- For Print
- October 21, 2014
Eisai Co., Ltd. (Headquarters: Tokyo, CEO: Haruo Naito, “Eisai”) announced today that the U.S. Food and Drug Administration (FDA) has accepted for review the company's supplemental New Drug Application (sNDA) for its in-house developed antiepileptic drug Fycompa® (generic name: perampanel) for the treatment of primary generalized tonic-clonic seizures (PGTC), a severe form of seizures, in patients 12 years or older.
Acceptance of the application indicates that the FDA has found the company's submission to be sufficiently complete to review. This sNDA was submitted to the FDA by Eisai's U.S. subsidiary Eisai Inc. on August 19, 2014. Furthermore, an application seeking approval of this additional indication for the EU was also submitted on the same day to the regulatory authority in Europe.
Fycompa is a first-in-class antiepileptic drug discovered and developed by Eisai. With epileptic seizures being primarily mediated by the neurotransmitter glutamate, the agent is a highly selective, noncompetitive AMPA receptor antagonist that reduces neuronal hyperexcitation associated with seizures by targeting glutamate activity at postsynaptic AMPA receptors. Fycompa is approved in more than 40 countries primarily in Europe and North America as an adjunctive treatment for partial-onset seizures (with or without secondary generalized seizures) in patients with epilepsy aged 12 years and older, and was launched in the United States in January 2014.
Eisai considers epilepsy a therapeutic area of focus and by providing multiple treatment options in addition to Fycompa as part of an extensive epilepsy product portfolio, Eisai seeks to make continued contributions to address the diverse needs of, as well as increasing the benefits provided to, patients with epilepsy and their families.
Public Relations Department,
Eisai Co., Ltd.
< Notes to editors >
1. About Fycompa (perampanel)
Fycompa, a novel chemical entity discovered and developed by Eisai, is a noncompetitive AMPA-type glutamate receptor antagonist. Fycompa is an antiepileptic drug that reduces neuronal hyperexcitation associated with seizures by targeting glutamate activity at postsynaptic AMPA receptors.
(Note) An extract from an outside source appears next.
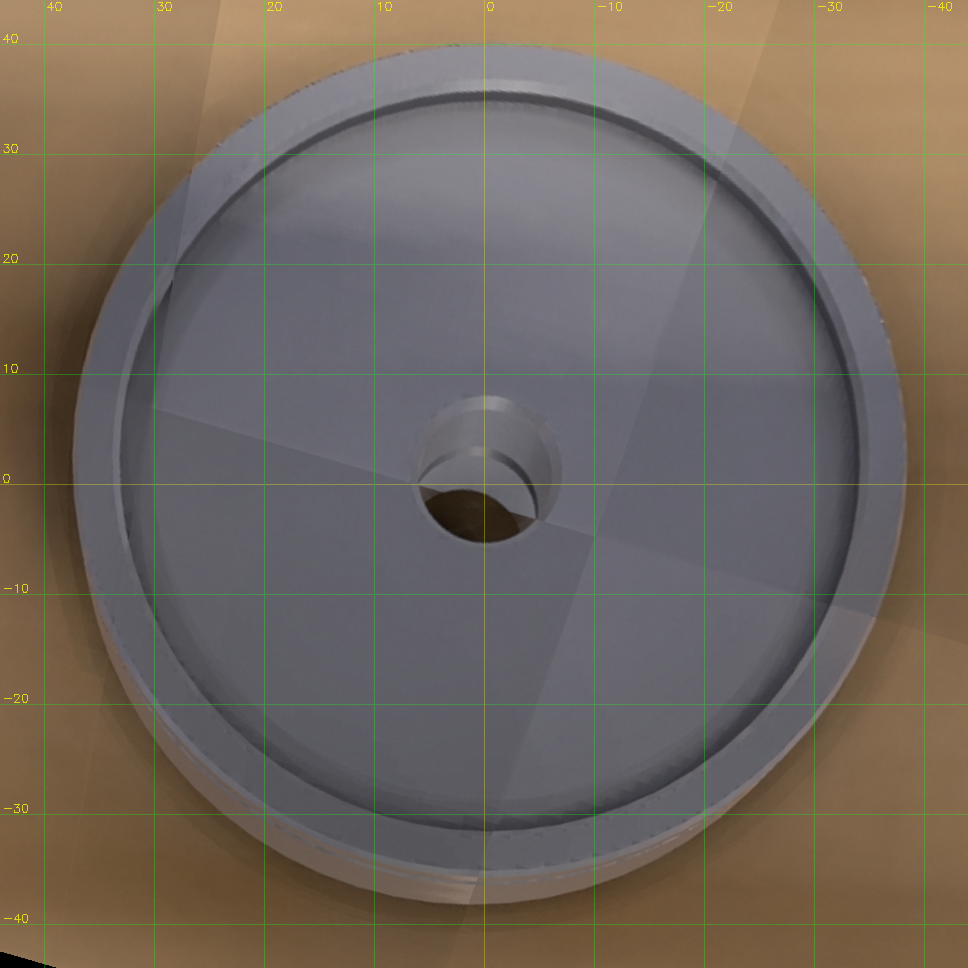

The agent is currently approved in more than 40 countries and territories, including Europe and the United States, as an adjunctive treatment (once-daily oral dose) of partial-onset seizures and is also being evaluated in a Phase Ⅲ study (Study 335) in Asia, including Japan.
A Phase Ⅲ study (Study 332) of the agent as an adjunctive therapy for the treatment of primary generalized tonic-clonic seizures (PGTC) conducted in the United States, Europe and Asia, including Japan, met its primary endpoint, and the regulatory applications for an indication expansion of the agent are under review in the United States and Europe. The company plans to submit a regulatory application covering both study 332 and study 335 in Japan in fiscal 2015. Furthermore, Eisai is conducting Phase Ⅱ studies in Europe and the United States for partial-onset epilepsy in pediatric patients.
2. About Study 332
The supplemental New Drug Application (sNDA) for the treatment of primary generalized tonic-clonic seizures (PGTC), Study 332, was based on a multicenter, randomized, double-blind, placebo-controlled, parallel-group clinical study to evaluate the efficacy and safety of adjunctive Fycompa therapy in 164 patients aged 12 years and older with uncontrolled PGTC seizures receiving one to a maximum of three antiepileptic drugs. Analysis of the study demonstrates that Fycompa significantly reduced PGTC seizure frequency (primary analysis for the United States) and improved responder rates (the percentage of patients who experienced a 50% or greater reduction in PGTC seizure frequency, primary analysis for the EU), the study's two primary outcome measures, when compared to placebo. In this study, the most common adverse events (≥10% in the Fycompa arm and greater than placebo) were dizziness, fatigue, headache, irritability and somnolence. The adverse event profile observed in the study was similar to that observed in other Fycompa studies.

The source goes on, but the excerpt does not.